Service dominates marketing theory

Associate Professor David Ballantyne
Associate Professor David Ballantyne
For 200 years marketing practice has been dominated by the movement and exchange of goods - but a radical shift in thinking, fostered in
art by University of Otago School of Business research staff, is putting service right at the centre in understanding the nature of business activity.

Traditional marketing logic had its gestation in the days of tall ships moving exotic goods from exciting new lands to the industrialising nations of Western Europe.

But in the world today, where more than 70 per cent of economic activity is generated by the service sector, the Department of Marketing has taken a leading role in creating a radical shift in marketing theory.

Associate Professor David Ballantyne says that orthodox marketing sees the value of goods and services set by what we pay for them at the time of purchase, but the new service-dominant logic sees value as realied in their use by customers.

"What we have now is a complete tumbling of the world view of marketing.

It's not goods supported by service; the new view is that goods are service appliances - meaning goods serve us," he says.

"For example, you buy a washing machine with a certain assigned price, but it is not until you put it to use that you can confirm its value."

These seemingly commonsense views stand in radical opposition to 200 years of mainstream economic thinking, re-ordering the role of goods, making them enablers of service provision.

Ballantyne says that IBM has recognised the importance of a service-based business approach through its Almaden Research Centre, with more than 500 people worldwide working on a new service-science perspective.

"IBM recognises that value is not embedded in the goods they sell. They want to keep their customers so they serve them in whatever way they would like to be served - and that could be goods or consulting services."

Otago grasped the initiative after a major 2004 journal article by US-based Professors Stephen Vargo and Robert Lusch put forward a forceful argument for a service-dominant logic, challenging the existing goods-dominant logic.

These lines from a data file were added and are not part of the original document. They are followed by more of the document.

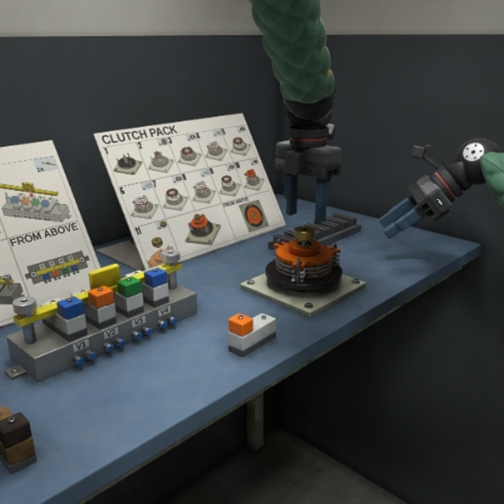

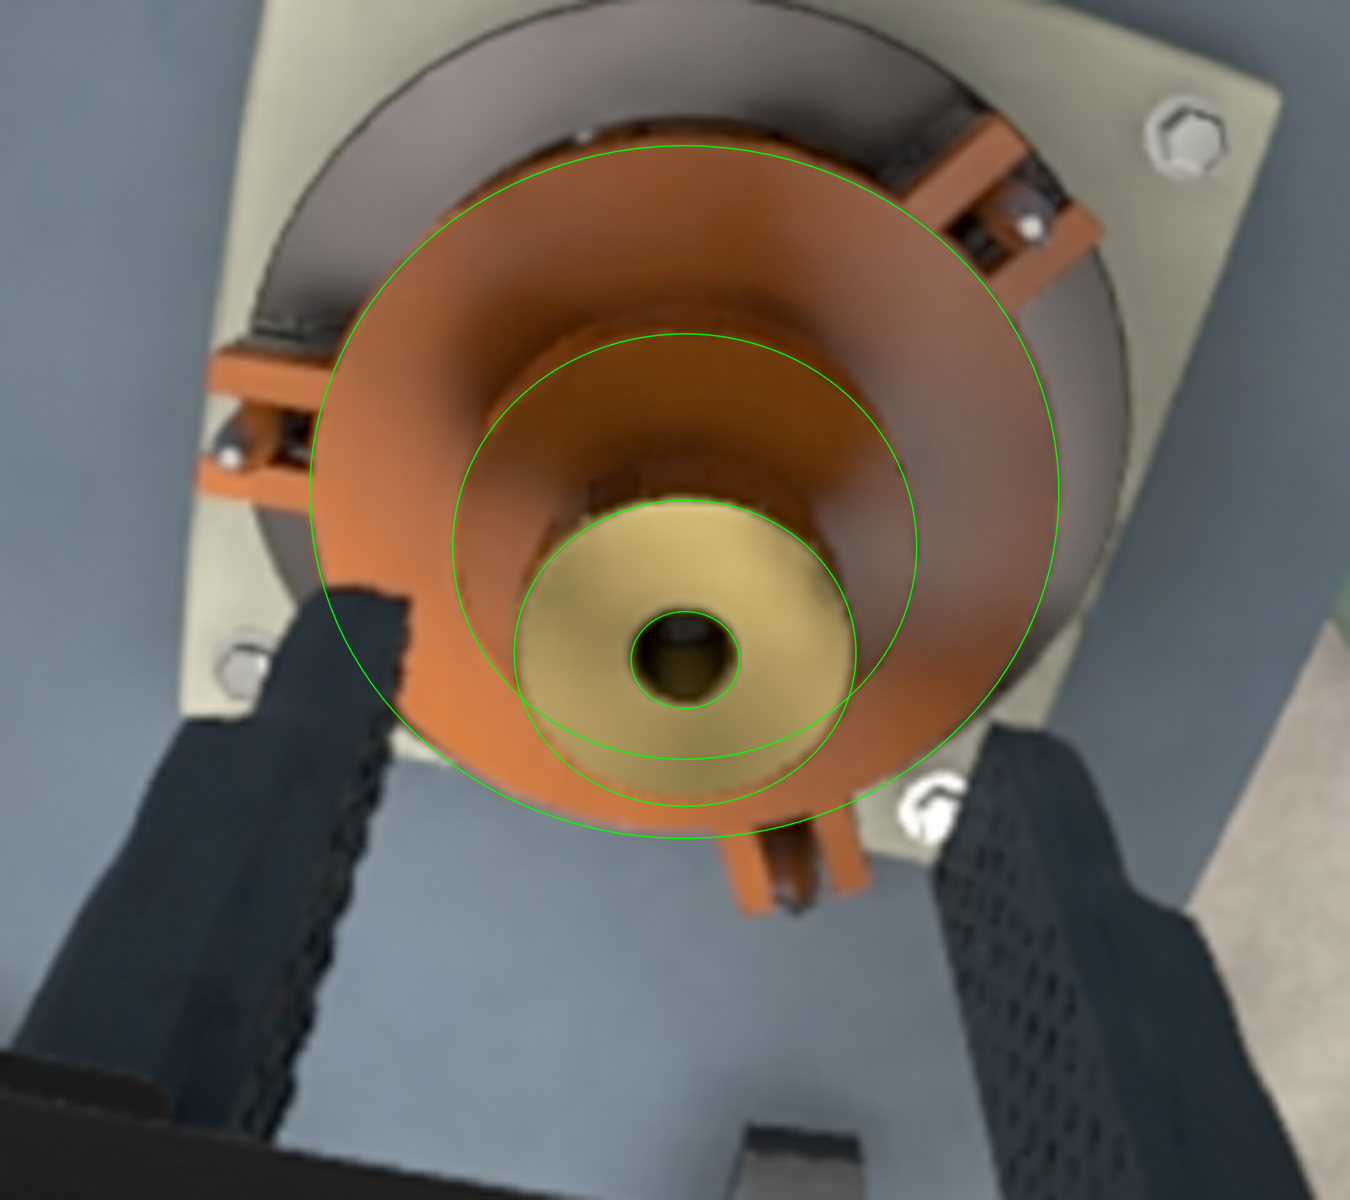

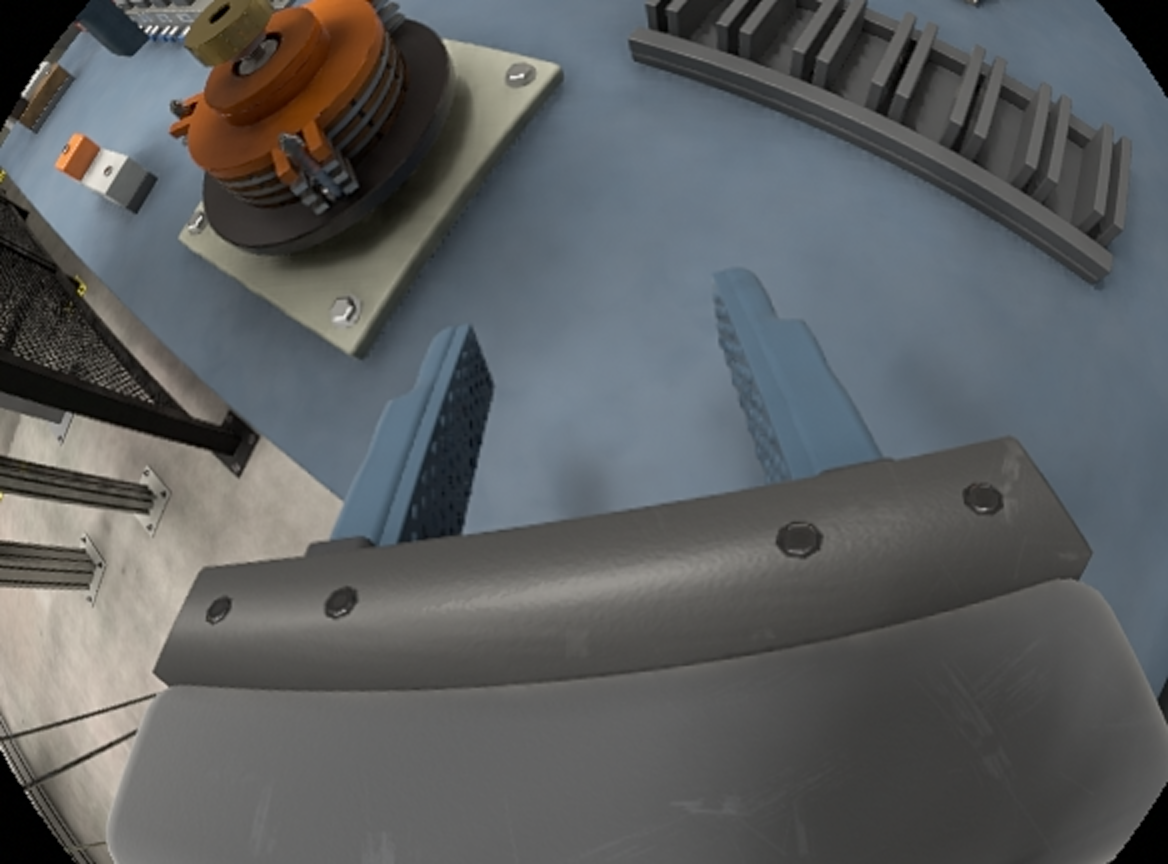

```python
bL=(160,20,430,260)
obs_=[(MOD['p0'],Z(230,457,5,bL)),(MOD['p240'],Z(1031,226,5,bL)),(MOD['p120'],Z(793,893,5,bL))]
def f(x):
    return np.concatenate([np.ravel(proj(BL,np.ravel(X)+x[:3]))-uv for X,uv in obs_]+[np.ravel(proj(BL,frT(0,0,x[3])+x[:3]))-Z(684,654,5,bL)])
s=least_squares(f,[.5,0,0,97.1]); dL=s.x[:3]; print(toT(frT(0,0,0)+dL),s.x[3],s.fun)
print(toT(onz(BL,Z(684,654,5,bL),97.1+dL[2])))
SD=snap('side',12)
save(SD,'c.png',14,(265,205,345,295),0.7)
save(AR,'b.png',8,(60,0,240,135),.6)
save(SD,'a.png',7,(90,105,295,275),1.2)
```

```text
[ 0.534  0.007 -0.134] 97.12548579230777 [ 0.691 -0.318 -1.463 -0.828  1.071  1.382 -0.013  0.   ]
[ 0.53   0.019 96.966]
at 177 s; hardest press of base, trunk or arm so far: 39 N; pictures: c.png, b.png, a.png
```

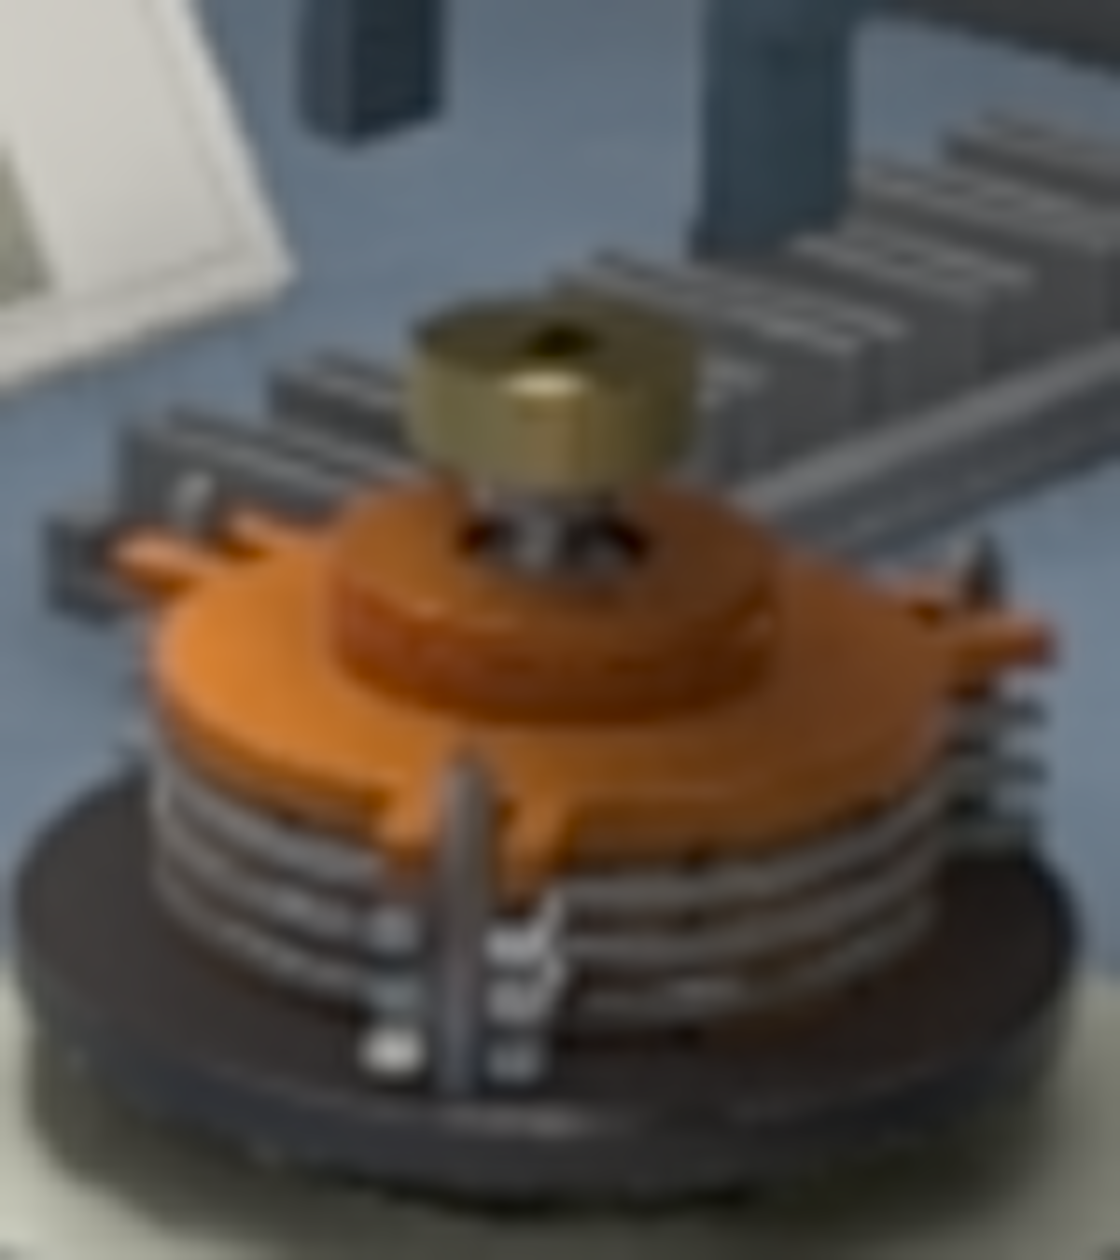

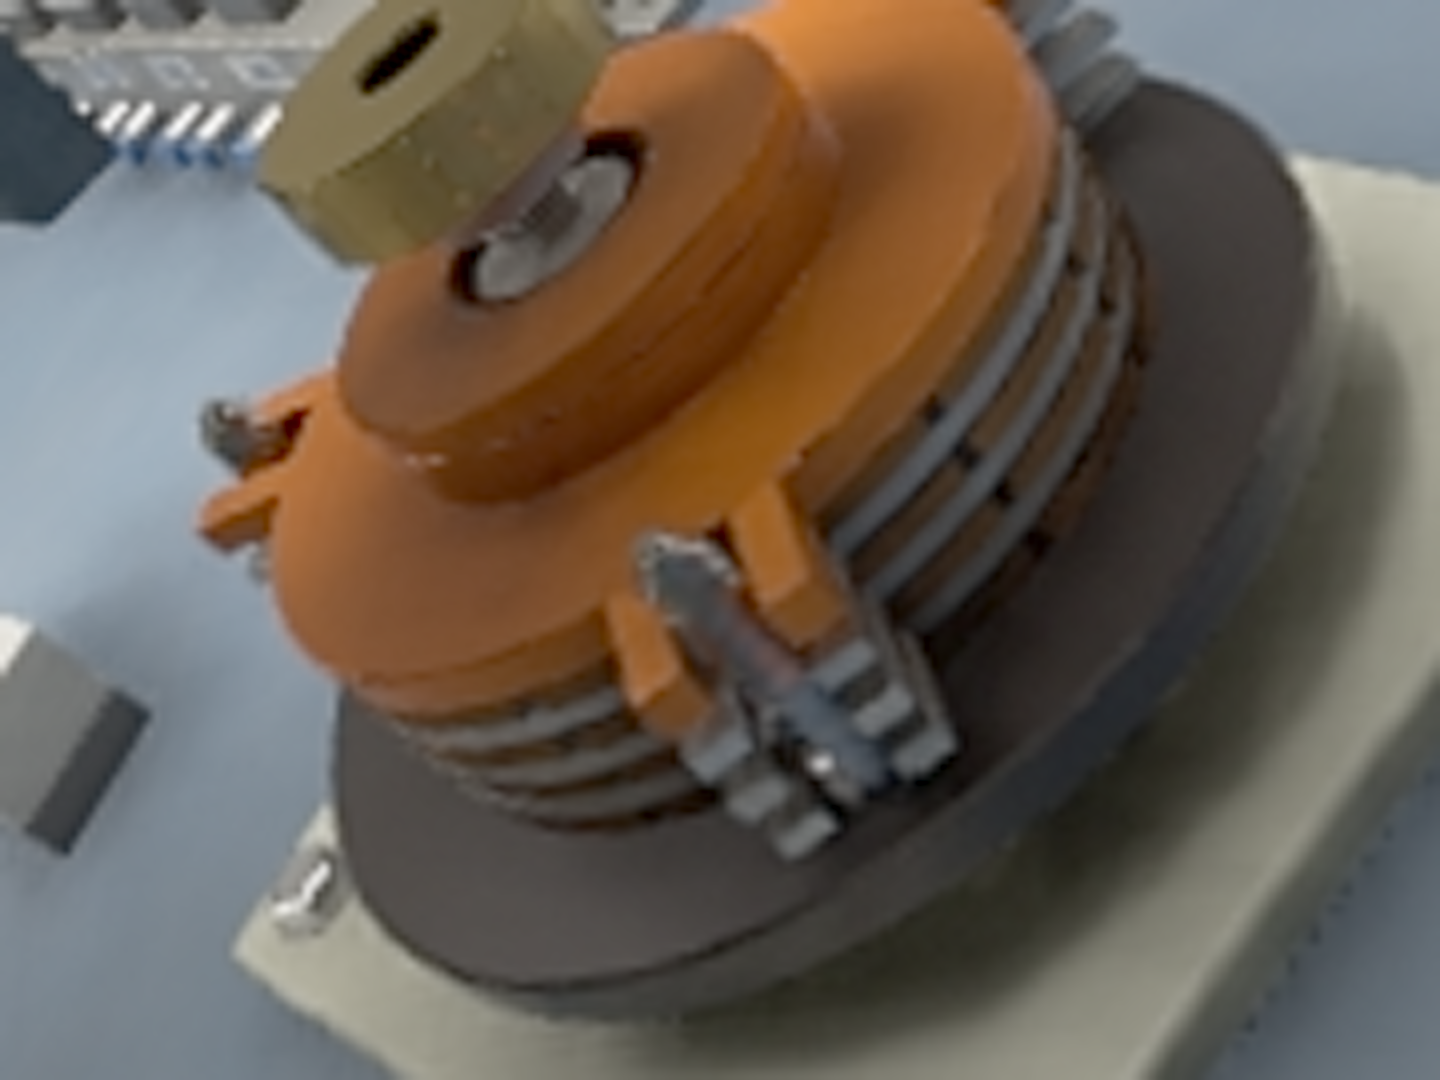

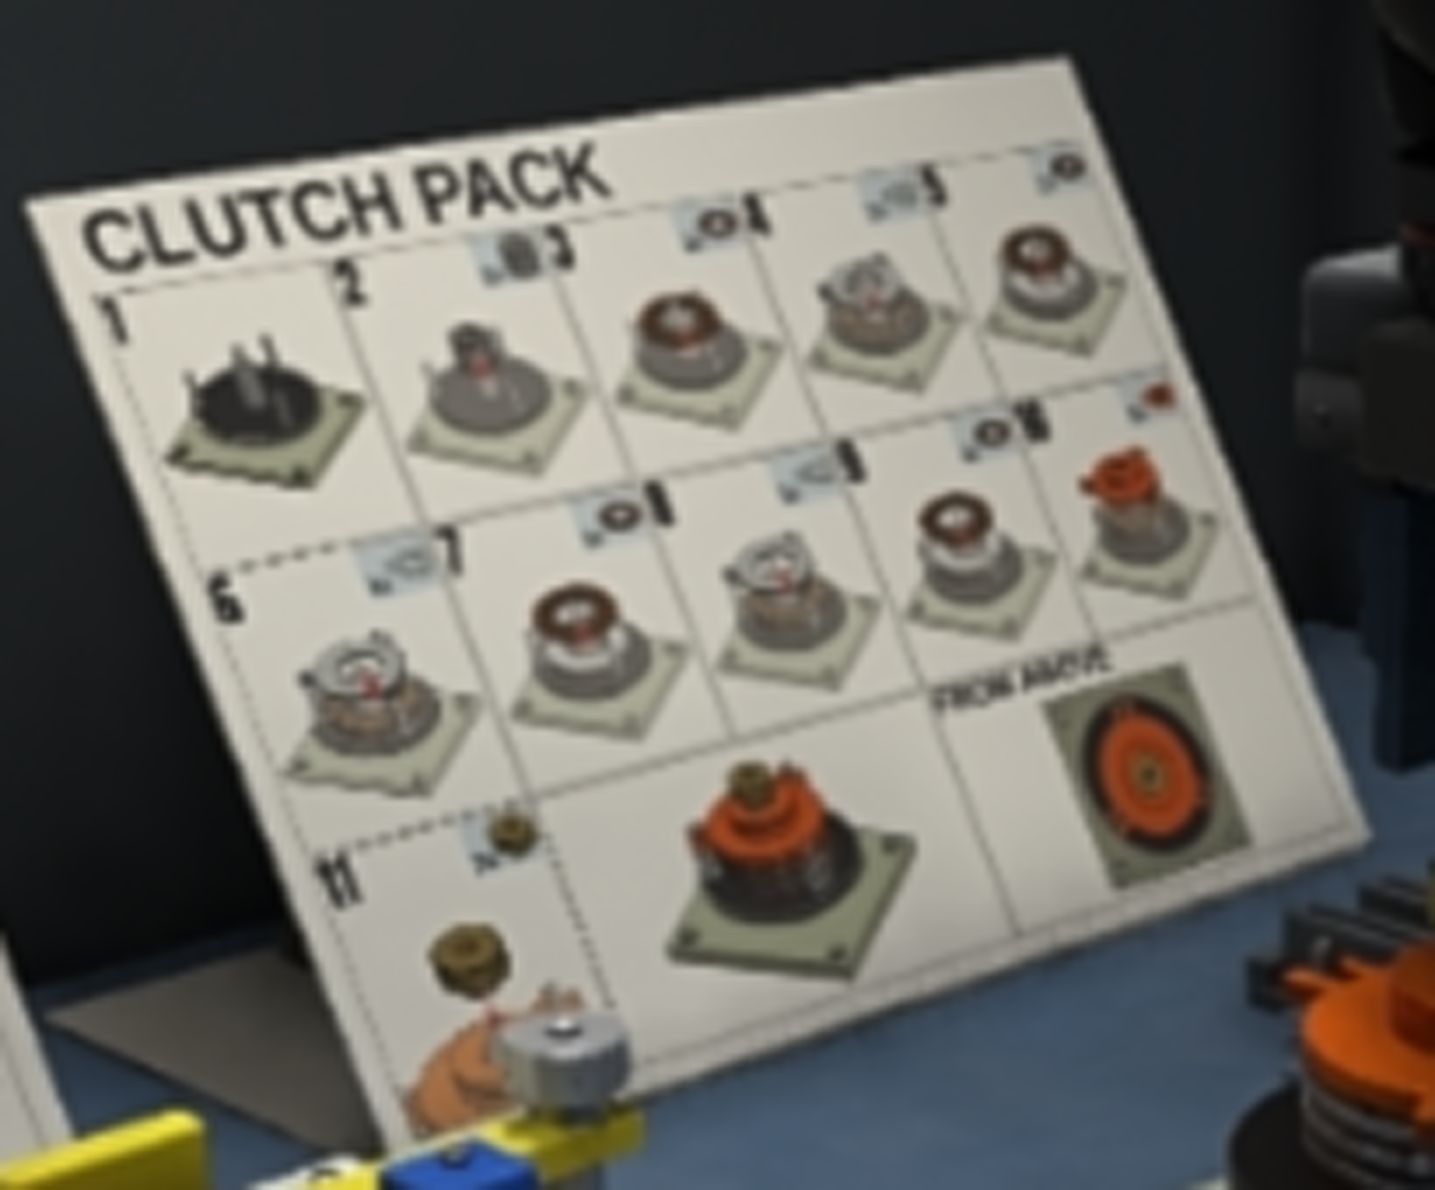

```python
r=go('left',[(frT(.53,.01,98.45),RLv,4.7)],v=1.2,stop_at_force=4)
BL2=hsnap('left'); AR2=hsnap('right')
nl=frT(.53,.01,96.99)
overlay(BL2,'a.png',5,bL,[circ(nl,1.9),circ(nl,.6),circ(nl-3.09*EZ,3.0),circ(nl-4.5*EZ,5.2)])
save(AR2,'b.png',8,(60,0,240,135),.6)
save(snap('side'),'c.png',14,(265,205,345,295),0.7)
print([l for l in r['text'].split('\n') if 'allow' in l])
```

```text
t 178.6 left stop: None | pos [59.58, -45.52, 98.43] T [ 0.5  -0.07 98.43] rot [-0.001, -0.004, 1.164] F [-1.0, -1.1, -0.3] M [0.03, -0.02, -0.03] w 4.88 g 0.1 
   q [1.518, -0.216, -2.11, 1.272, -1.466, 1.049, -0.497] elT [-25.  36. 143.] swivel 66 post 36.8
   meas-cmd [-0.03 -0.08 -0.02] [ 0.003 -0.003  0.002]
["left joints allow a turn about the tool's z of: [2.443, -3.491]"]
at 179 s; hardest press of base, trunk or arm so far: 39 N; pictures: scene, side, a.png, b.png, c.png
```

Recognising the power of emerging theory, Ballantyne and his marketing colleagues Dr Robert Aitken, Phil Osborne and Dr John Williams organised The Otago Forum in 2005 to discuss its many controversial aspects.

They invited 20 leading academics and thought leaders from around the world - including Vargo and Lusch - and were able to add more substance to the emerging theory.

The proceedings of the forum were published in 2006 in a leading international journal, Marketing Theory.

Ballantyne says Otago will continue to play an important role in developing the service-dominant logic and is helping plan another world-marketing forum, to be held in 2008.

"We want the University of Otago to take a lead in marketing theory development worldwide.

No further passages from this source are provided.